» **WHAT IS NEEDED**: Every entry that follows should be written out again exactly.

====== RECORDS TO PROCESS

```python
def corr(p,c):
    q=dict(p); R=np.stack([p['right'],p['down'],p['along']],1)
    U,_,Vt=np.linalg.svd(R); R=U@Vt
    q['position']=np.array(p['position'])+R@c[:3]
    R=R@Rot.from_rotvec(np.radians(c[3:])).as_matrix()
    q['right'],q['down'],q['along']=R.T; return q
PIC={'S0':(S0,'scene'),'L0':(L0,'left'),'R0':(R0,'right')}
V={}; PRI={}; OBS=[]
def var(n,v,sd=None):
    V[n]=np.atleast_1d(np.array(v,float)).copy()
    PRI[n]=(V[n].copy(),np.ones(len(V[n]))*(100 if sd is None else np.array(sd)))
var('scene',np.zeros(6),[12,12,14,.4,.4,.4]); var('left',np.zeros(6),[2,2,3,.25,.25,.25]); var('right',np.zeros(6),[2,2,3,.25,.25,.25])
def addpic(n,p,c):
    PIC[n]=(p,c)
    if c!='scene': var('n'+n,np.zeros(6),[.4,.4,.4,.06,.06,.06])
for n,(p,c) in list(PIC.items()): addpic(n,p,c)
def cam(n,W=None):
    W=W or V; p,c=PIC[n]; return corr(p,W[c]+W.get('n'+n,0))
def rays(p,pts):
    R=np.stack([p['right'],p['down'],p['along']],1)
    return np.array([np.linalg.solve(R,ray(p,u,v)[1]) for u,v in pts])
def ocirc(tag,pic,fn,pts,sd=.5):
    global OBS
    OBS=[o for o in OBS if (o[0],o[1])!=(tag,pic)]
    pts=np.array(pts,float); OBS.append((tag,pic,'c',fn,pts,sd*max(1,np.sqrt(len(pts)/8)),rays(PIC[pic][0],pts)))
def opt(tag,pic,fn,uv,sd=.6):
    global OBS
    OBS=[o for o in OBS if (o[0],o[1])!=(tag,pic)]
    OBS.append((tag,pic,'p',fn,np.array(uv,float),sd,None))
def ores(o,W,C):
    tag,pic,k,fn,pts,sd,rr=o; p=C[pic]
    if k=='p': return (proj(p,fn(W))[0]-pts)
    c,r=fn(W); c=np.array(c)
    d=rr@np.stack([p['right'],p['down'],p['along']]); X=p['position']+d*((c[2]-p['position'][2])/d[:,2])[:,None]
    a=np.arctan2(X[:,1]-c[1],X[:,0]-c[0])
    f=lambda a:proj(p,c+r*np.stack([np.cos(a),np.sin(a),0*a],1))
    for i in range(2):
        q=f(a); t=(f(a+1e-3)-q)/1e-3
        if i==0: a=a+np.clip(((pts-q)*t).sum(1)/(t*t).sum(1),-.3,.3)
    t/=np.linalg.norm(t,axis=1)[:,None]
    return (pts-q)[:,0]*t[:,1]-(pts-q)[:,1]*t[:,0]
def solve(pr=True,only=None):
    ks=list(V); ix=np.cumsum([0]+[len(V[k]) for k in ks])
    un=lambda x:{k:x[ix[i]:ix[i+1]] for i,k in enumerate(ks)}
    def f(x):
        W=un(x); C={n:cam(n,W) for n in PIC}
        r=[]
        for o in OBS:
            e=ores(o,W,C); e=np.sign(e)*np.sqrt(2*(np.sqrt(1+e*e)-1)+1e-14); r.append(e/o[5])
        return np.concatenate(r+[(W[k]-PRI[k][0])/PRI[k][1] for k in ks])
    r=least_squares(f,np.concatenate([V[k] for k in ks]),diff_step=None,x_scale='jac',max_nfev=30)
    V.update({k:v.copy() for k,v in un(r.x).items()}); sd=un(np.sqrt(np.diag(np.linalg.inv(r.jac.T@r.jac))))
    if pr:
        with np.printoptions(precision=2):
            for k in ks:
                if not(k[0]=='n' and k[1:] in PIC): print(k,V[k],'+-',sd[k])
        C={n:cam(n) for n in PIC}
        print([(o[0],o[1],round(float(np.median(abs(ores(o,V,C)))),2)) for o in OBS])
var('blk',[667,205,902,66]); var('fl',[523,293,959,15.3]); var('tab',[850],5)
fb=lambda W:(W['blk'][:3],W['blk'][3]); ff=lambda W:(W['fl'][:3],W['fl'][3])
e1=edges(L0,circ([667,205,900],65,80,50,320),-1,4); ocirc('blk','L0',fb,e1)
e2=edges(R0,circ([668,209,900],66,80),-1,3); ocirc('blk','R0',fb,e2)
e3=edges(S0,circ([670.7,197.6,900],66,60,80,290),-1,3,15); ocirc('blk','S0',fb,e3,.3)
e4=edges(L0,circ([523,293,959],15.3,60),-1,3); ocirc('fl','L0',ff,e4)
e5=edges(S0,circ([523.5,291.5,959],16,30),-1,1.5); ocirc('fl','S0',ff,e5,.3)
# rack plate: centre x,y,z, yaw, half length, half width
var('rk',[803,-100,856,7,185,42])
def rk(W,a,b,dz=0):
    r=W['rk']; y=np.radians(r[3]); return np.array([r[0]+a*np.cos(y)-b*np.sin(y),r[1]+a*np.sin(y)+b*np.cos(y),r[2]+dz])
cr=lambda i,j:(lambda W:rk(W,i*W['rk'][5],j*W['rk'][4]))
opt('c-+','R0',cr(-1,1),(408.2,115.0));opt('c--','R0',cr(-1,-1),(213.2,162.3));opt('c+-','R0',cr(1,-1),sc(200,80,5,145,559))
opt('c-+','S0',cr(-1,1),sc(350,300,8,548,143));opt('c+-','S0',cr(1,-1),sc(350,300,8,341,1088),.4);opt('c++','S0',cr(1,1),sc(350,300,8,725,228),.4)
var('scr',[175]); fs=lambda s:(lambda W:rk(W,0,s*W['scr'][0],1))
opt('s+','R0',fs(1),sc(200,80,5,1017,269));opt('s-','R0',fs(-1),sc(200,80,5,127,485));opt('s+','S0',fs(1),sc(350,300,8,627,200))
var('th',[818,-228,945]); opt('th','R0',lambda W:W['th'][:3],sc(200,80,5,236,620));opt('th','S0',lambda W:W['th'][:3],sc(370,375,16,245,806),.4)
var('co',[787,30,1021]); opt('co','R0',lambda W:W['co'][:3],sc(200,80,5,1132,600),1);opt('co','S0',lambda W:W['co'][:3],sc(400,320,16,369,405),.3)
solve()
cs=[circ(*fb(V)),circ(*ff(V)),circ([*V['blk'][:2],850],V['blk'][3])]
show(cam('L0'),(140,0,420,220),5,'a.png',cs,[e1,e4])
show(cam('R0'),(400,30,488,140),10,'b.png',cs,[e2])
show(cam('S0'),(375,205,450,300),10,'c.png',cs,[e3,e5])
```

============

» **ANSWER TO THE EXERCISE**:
```python
def corr(p,c):
    q=dict(p); R=np.stack([p['right'],p['down'],p['along']],1)
    U,_,Vt=np.linalg.svd(R); R=U@Vt
    q['position']=np.array(p['position'])+R@c[:3]
    R=R@Rot.from_rotvec(np.radians(c[3:])).as_matrix()
    q['right'],q['down'],q['along']=R.T; return q
PIC={'S0':(S0,'scene'),'L0':(L0,'left'),'R0':(R0,'right')}
V={}; PRI={}; OBS=[]
def var(n,v,sd=None):
    V[n]=np.atleast_1d(np.array(v,float)).copy()
    PRI[n]=(V[n].copy(),np.ones(len(V[n]))*(100 if sd is None else np.array(sd)))
var('scene',np.zeros(6),[12,12,14,.4,.4,.4]); var('left',np.zeros(6),[2,2,3,.25,.25,.25]); var('right',np.zeros(6),[2,2,3,.25,.25,.25])
def addpic(n,p,c):
    PIC[n]=(p,c)
    if c!='scene': var('n'+n,np.zeros(6),[.4,.4,.4,.06,.06,.06])
for n,(p,c) in list(PIC.items()): addpic(n,p,c)
def cam(n,W=None):
    W=W or V; p,c=PIC[n]; return corr(p,W[c]+W.get('n'+n,0))
def rays(p,pts):
    R=np.stack([p['right'],p['down'],p['along']],1)
    return np.array([np.linalg.solve(R,ray(p,u,v)[1]) for u,v in pts])
def ocirc(tag,pic,fn,pts,sd=.5):
    global OBS
    OBS=[o for o in OBS if (o[0],o[1])!=(tag,pic)]
    pts=np.array(pts,float); OBS.append((tag,pic,'c',fn,pts,sd*max(1,np.sqrt(len(pts)/8)),rays(PIC[pic][0],pts)))
def opt(tag,pic,fn,uv,sd=.6):
    global OBS
    OBS=[o for o in OBS if (o[0],o[1])!=(tag,pic)]
    OBS.append((tag,pic,'p',fn,np.array(uv,float),sd,None))
def ores(o,W,C):
    tag,pic,k,fn,pts,sd,rr=o; p=C[pic]
    if k=='p': return (proj(p,fn(W))[0]-pts)
    c,r=fn(W); c=np.array(c)
    d=rr@np.stack([p['right'],p['down'],p['along']]); X=p['position']+d*((c[2]-p['position'][2])/d[:,2])[:,None]
    a=np.arctan2(X[:,1]-c[1],X[:,0]-c[0])
    f=lambda a:proj(p,c+r*np.stack([np.cos(a),np.sin(a),0*a],1))
    for i in range(2):
        q=f(a); t=(f(a+1e-3)-q)/1e-3
        if i==0: a=a+np.clip(((pts-q)*t).sum(1)/(t*t).sum(1),-.3,.3)
    t/=np.linalg.norm(t,axis=1)[:,None]
    return (pts-q)[:,0]*t[:,1]-(pts-q)[:,1]*t[:,0]
def solve(pr=True,only=None):
    ks=list(V); ix=np.cumsum([0]+[len(V[k]) for k in ks])
    un=lambda x:{k:x[ix[i]:ix[i+1]] for i,k in enumerate(ks)}
    def f(x):
        W=un(x); C={n:cam(n,W) for n in PIC}
        r=[]
        for o in OBS:
            e=ores(o,W,C); e=np.sign(e)*np.sqrt(2*(np.sqrt(1+e*e)-1)+1e-14); r.append(e/o[5])
        return np.concatenate(r+[(W[k]-PRI[k][0])/PRI[k][1] for k in ks])
    r=least_squares(f,np.concatenate([V[k] for k in ks]),diff_step=None,x_scale='jac',max_nfev=30)
    V.update({k:v.copy() for k,v in un(r.x).items()}); sd=un(np.sqrt(np.diag(np.linalg.inv(r.jac.T@r.jac))))
    if pr:
        with np.printoptions(precision=2):
            for k in ks:
                if not(k[0]=='n' and k[1:] in PIC): print(k,V[k],'+-',sd[k])
        C={n:cam(n) for n in PIC}
        print([(o[0],o[1],round(float(np.median(abs(ores(o,V,C)))),2)) for o in OBS])
var('blk',[667,205,902,66]); var('fl',[523,293,959,15.3]); var('tab',[850],5)
fb=lambda W:(W['blk'][:3],W['blk'][3]); ff=lambda W:(W['fl'][:3],W['fl'][3])
e1=edges(L0,circ([667,205,900],65,80,50,320),-1,4); ocirc('blk','L0',fb,e1)
e2=edges(R0,circ([668,209,900],66,80),-1,3); ocirc('blk','R0',fb,e2)
e3=edges(S0,circ([670.7,197.6,900],66,60,80,290),-1,3,15); ocirc('blk','S0',fb,e3,.3)
e4=edges(L0,circ([523,293,959],15.3,60),-1,3); ocirc('fl','L0',ff,e4)
e5=edges(S0,circ([523.5,291.5,959],16,30),-1,1.5); ocirc('fl','S0',ff,e5,.3)
# rack plate: centre x,y,z, yaw, half length, half width
var('rk',[803,-100,856,7,185,42])
def rk(W,a,b,dz=0):
    r=W['rk']; y=np.radians(r[3]); return np.array([r[0]+a*np.cos(y)-b*np.sin(y),r[1]+a*np.sin(y)+b*np.cos(y),r[2]+dz])
cr=lambda i,j:(lambda W:rk(W,i*W['rk'][5],j*W['rk'][4]))
opt('c-+','R0',cr(-1,1),(408.2,115.0));opt('c--','R0',cr(-1,-1),(213.2,162.3));opt('c+-','R0',cr(1,-1),sc(200,80,5,145,559))
opt('c-+','S0',cr(-1,1),sc(350,300,8,548,143));opt('c+-','S0',cr(1,-1),sc(350,300,8,341,1088),.4);opt('c++','S0',cr(1,1),sc(350,300,8,725,228),.4)
var('scr',[175]); fs=lambda s:(lambda W:rk(W,0,s*W['scr'][0],1))
opt('s+','R0',fs(1),sc(200,80,5,1017,269));opt('s-','R0',fs(-1),sc(200,80,5,127,485));opt('s+','S0',fs(1),sc(350,300,8,627,200))
var('th',[818,-228,945]); opt('th','R0',lambda W:W['th'][:3],sc(200,80,5,236,620));opt('th','S0',lambda W:W['th'][:3],sc(370,375,16,245,806),.4)
var('co',[787,30,1021]); opt('co','R0',lambda W:W['co'][:3],sc(200,80,5,1132,600),1);opt('co','S0',lambda W:W['co'][:3],sc(400,320,16,369,405),.3)
solve()
cs=[circ(*fb(V)),circ(*ff(V)),circ([*V['blk'][:2],850],V['blk'][3])]
show(cam('L0'),(140,0,420,220),5,'a.png',cs,[e1,e4])
show(cam('R0'),(400,30,488,140),10,'b.png',cs,[e2])
show(cam('S0'),(375,205,450,300),10,'c.png',cs,[e3,e5])
```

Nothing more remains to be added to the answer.